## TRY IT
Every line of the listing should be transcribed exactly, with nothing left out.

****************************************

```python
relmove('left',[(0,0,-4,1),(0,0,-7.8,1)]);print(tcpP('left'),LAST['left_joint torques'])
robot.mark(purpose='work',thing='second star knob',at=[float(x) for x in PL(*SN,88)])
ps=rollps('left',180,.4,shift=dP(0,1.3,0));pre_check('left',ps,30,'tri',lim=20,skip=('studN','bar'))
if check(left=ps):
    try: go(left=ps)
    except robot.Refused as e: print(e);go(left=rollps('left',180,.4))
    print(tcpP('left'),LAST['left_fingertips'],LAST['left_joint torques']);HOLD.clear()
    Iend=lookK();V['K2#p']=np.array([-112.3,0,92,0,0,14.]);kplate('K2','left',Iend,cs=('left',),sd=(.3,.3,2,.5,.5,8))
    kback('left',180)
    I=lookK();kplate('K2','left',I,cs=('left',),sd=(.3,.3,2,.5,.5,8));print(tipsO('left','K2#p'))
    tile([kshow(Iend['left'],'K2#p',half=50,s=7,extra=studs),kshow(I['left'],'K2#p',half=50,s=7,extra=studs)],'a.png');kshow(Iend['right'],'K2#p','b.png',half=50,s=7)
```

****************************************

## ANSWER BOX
```python
relmove('left',[(0,0,-4,1),(0,0,-7.8,1)]);print(tcpP('left'),LAST['left_joint torques'])
robot.mark(purpose='work',thing='second star knob',at=[float(x) for x in PL(*SN,88)])
ps=rollps('left',180,.4,shift=dP(0,1.3,0));pre_check('left',ps,30,'tri',lim=20,skip=('studN','bar'))
if check(left=ps):
    try: go(left=ps)
    except robot.Refused as e: print(e);go(left=rollps('left',180,.4))
    print(tcpP('left'),LAST['left_fingertips'],LAST['left_joint torques']);HOLD.clear()
    Iend=lookK();V['K2#p']=np.array([-112.3,0,92,0,0,14.]);kplate('K2','left',Iend,cs=('left',),sd=(.3,.3,2,.5,.5,8))
    kback('left',180)
    I=lookK();kplate('K2','left',I,cs=('left',),sd=(.3,.3,2,.5,.5,8));print(tipsO('left','K2#p'))
    tile([kshow(Iend['left'],'K2#p',half=50,s=7,extra=studs),kshow(I['left'],'K2#p',half=50,s=7,extra=studs)],'a.png');kshow(Iend['right'],'K2#p','b.png',half=50,s=7)
```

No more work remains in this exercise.